For many years, most U.S. spies and soldiers working the Afghanistan account have assumed that today's worst-case scenario was not only possible but likely.

That’s not the fault of rank-and-file U.S.-trained Afghan forces, who have fought heroically and sustained heavy casualties even in the face of massive government corruption and wavering political and financial support from Washington.

“But all the institutional stuff – the poor morale, corruption, poor leadership, poor accountability, no pay – that was a problem 15 years ago when I was an adviser” in Afghanistan and it never got fixed, said Mike Jason, who retired in 2019 as a U.S. Army colonel after 24 years commanding combat units in Afghanistan, Iraq, Germany, Kosovo and Kuwait.

The subject of how long Afghan forces could fend off the Taliban came up repeatedly during U.S. military meetings, including two Jason attended in 2007 and 2001, he said. Each time, the consensus was that the Afghan army would fall immediately after the withdrawal of U.S. forces – if not sooner.

“So now, lo and behold, the army collapses. Well, no kidding,” Jason said. “When the (U.S. aid) money started drying up and the Taliban comes in with better paychecks and we are telegraphing internationally that we're out of here, at some point you’ve got to make a calculation for yourself and the safety of your family.”

Ali pointed to these questions as an intelligence failure – the apparent inability of successive U.S. administrations to understand the transactional nature of Afghan culture. It's how the Taliban was able to take over Afghanistan so quickly without using much force, he said.
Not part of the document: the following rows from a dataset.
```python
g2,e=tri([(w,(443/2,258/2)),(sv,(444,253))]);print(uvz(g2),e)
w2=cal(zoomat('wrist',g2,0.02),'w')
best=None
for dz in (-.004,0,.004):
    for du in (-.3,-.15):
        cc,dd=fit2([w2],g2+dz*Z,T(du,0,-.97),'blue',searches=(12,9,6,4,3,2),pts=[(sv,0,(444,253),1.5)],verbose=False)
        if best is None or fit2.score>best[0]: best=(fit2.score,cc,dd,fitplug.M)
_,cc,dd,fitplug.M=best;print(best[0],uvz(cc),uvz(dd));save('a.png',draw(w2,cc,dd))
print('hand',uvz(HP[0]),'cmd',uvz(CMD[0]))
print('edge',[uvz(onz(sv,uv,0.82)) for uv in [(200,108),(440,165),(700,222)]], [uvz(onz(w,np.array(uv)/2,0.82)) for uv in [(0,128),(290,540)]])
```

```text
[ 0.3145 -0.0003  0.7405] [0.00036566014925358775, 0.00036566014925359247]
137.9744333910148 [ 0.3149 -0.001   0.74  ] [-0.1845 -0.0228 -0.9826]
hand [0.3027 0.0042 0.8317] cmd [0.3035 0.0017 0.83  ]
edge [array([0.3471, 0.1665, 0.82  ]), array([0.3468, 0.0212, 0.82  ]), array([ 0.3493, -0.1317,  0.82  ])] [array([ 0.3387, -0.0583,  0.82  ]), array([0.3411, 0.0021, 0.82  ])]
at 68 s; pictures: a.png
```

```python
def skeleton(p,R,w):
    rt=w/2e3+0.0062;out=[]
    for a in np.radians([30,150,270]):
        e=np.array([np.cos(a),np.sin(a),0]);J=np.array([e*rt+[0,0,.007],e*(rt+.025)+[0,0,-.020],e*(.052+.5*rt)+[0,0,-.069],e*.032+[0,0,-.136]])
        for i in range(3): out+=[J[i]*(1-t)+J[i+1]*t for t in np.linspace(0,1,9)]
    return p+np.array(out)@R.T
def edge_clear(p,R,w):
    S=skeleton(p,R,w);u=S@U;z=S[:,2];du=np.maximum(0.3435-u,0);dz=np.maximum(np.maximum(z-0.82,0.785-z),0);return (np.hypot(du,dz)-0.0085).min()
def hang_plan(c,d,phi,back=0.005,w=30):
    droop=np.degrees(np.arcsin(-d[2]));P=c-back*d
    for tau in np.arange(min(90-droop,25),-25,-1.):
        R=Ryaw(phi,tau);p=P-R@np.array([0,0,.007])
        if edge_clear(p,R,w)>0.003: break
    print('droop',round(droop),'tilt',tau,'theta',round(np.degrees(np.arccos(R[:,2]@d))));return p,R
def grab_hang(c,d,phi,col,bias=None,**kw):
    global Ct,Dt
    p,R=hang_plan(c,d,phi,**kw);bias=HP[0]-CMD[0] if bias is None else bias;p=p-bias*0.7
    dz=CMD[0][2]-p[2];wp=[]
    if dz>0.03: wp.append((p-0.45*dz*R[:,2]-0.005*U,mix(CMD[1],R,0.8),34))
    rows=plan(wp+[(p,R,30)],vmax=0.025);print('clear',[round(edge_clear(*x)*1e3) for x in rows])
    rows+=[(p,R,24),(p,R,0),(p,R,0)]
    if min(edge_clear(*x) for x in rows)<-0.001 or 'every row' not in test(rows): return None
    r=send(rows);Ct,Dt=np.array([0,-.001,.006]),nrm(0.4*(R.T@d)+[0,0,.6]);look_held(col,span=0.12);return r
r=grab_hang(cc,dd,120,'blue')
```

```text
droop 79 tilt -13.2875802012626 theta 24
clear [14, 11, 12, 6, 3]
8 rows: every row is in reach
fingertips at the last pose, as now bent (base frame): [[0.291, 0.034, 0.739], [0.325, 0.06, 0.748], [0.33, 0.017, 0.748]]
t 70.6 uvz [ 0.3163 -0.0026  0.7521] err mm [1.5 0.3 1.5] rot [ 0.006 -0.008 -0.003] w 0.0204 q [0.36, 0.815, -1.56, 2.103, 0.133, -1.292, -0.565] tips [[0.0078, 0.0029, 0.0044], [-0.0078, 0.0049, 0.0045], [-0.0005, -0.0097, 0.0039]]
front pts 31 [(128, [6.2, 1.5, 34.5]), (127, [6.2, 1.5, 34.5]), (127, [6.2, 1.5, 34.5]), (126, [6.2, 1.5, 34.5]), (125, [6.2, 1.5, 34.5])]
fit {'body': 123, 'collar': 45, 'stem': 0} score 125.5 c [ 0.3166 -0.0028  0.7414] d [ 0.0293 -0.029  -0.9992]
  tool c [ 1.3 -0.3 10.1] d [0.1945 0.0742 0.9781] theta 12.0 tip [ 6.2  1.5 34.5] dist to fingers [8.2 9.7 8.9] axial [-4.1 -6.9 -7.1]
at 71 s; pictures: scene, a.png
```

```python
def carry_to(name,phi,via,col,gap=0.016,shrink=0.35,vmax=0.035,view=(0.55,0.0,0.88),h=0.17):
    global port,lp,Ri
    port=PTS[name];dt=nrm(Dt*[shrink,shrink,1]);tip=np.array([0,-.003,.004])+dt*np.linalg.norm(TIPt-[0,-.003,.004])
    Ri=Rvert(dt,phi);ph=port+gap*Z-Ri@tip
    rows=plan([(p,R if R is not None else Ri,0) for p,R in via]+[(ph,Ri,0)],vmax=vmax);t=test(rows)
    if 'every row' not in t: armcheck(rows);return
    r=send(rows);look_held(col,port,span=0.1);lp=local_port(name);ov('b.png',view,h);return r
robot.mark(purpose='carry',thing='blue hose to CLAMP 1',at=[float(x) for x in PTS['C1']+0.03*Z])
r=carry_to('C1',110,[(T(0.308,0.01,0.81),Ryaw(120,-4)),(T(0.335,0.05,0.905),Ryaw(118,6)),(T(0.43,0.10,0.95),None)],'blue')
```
“That’s just the way Afghanistan works," Ali said. "This all goes back to our fundamental misunderstanding of Afghanistan as a country and how it operates. The tribes there are rooted in ethnicity and tribal and clan affiliation. And those kinds of connections, I think, led to those deal arrangements that were happening very quickly and on the ground. And the U.S. never had really good insight on that.”

Biden's 'buck stops here'

Faced with mounting criticism, Biden returned briefly Monday from Camp David, the Maryland presidential retreat, to deliver a defiant speech in which he declared he stood “squarely behind my decision” and blamed Afghanistan political leaders who “gave up and fled the country.”

The rapid U.S. withdrawal was necessary to end America’s longest war, Biden said, and Ghani had personally promised in June that his U.S.-trained military could – and would – fight to protect the country from a hostile Taliban takeover. “And obviously,” Biden said, “he was wrong."

More: What President Joe Biden said in his address on Afghanistan

But the president focused much of his defense on the strategic decision to leave, one that majority of Americans support, and avoided addressing criticism over the tactics used to evacuate the embassy and the execution of the withdrawal.

He acknowledged the harrowing images of Afghans clinging to U.S. military aircraft and the scramble to evacuate the American embassy, scenes that evoked the U.S. retreat from Saigon at the end of the Vietnam War, and described the withdrawal process as "hard and messy – and yes, far from perfect."

Administration officials echoed Biden’s defense, arguing that they had planned for every contingency, including one in which the Taliban swiftly overran the capital and the U.S. needed to close its embassy. Officials pointed to the 6,000 troops that were deployed to Afghanistan to assist with the evacuation.

One senior administration official, who spoke on condition of anonymity to discuss the matter, noted that Taliban fighters had been gaining ground, especially in rural territories, before Biden took office.

The Taliban has been building a significant military operation since they struck a deal with former President Donald Trump in February 2020, the official said, which was a key factor in the president’s decision-making in the spring.

When the president met Ghani at the White House in July, according to the official, Biden asked him to lead efforts to unite Afghan political factions, display a show of unity in which he brought together political factions in support of his government, and adopt a military strategy that consolidated Afghan security forces and geographic areas where they had the best chance of fighting off the Taliban.

"None of those things happened," the official said.